Quand on est en demi-finale, on n’a pas le temps de se réjouir, parce que le prochain match doit être rejoué dès le lendemain…

J’essaye de profiter un peu maintenant. Mais très vite, il faudra se concentrer sur la demi-finale, parce que je ne connais pas du tout mon futur adversaire. Normalement, on se connaît tous très bien. Celui-ci, j’ai déjà entendu son nom, mais je ne sais pas comment il joue. Je vais aller regarder ses statistiques.

Il y a un joueur que vous connaissiez mieux, c’est le numéro un mondial, Bruno Kuzuhara, que vous avez battu au tour précédent. Battre le numéro un mondial signifie-t-il la même chose que chez les grands ?

C’est différent. Mais il avait gagné l’Open d’Australie, et moi j’avais perdu au deuxième tour. Et je trouvais qu’il jouait vraiment très bien. Je me suis demandé ce qu’il faisait bien, ce que je pouvais faire pour m’améliorer, ce que je pouvais apprendre de son jeu. Le jouer maintenant, et le battre en sauvant trois balles de match, c’est incroyable. Et gagner mon quart de finale le lendemain, c’est encore mieux.
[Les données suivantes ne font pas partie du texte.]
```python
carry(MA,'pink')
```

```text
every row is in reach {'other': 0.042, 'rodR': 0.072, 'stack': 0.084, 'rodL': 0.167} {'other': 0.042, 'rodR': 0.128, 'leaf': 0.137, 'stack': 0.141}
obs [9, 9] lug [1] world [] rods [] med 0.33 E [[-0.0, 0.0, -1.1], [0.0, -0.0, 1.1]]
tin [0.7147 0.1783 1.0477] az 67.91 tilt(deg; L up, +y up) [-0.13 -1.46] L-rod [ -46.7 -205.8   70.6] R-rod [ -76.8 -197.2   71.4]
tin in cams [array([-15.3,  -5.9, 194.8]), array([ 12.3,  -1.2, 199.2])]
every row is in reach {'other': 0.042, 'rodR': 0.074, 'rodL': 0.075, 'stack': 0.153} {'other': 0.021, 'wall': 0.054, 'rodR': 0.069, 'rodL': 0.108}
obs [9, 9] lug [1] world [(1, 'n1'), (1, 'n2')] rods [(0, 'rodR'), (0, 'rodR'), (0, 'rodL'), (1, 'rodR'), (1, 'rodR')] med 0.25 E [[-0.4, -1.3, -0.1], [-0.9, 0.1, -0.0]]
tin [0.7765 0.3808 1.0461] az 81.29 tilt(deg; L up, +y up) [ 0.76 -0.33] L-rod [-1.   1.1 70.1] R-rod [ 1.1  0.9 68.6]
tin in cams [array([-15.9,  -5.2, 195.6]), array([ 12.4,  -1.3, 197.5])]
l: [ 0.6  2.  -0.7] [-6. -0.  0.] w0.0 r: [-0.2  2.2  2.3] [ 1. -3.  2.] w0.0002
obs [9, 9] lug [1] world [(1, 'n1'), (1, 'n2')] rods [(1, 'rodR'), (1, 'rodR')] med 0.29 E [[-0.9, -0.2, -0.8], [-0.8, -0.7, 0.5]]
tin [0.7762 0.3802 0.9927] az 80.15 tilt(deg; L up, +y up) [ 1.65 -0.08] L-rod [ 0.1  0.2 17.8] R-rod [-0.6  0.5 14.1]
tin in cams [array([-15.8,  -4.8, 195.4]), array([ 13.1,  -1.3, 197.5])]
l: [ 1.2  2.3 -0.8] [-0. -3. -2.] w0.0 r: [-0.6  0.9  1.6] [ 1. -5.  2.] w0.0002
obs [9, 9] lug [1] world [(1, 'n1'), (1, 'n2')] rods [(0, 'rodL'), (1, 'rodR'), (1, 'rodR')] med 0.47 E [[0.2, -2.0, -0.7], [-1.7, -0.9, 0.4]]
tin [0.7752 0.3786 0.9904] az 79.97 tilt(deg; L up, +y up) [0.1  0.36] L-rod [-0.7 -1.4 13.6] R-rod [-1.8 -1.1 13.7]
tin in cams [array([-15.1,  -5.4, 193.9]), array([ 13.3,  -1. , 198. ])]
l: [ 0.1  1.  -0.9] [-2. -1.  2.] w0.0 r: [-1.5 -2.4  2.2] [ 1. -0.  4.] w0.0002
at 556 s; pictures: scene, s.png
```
Vous arrivez à vous étonner vous-même ?

Je ne veux pas dire cela. Je joue match par match. La semaine prochaine, il y aura un autre tournoi. Mais j’essaye de profiter le plus possible de celui-ci.

Avez-vous l’impression d’être en train d’apprendre beaucoup de choses, pour la suite de votre carrière ?

Oui, l’expérience que je prends ici est énorme. Les joueurs sont différents. Hier, mon adversaire faisait beaucoup d’échanges, et aujourd’hui, il tapait un peu sur tout. Ce sont des jeux différents. Et quand je serai professionnel, je rencontrerai aussi des adversaires qui ont des jeux différents.

Et puis, vous êtes en train d’apprendre à gérer les moments importants…

J’arrive à bien gérer la pression, parce que j’ai des routines, et cela me calme. Je ressentais plus de stress au premier tour. Maintenant, tout ce qui m’arrive est du bonus. Je joue, je profite. Et je ne suis plus stressé, parce que mon tournoi est déjà super. Et j’essaye de faire de mon mieux pour le prochain tour.

Qu’appelez-vous des routines ?

Pendant le match, entre les points, il est très important pour moi de me calmer. Il ne faut pas que je regarde ce qui se passe sur les autres terrains, il faut que je reste dans mon match, que je reste concentré.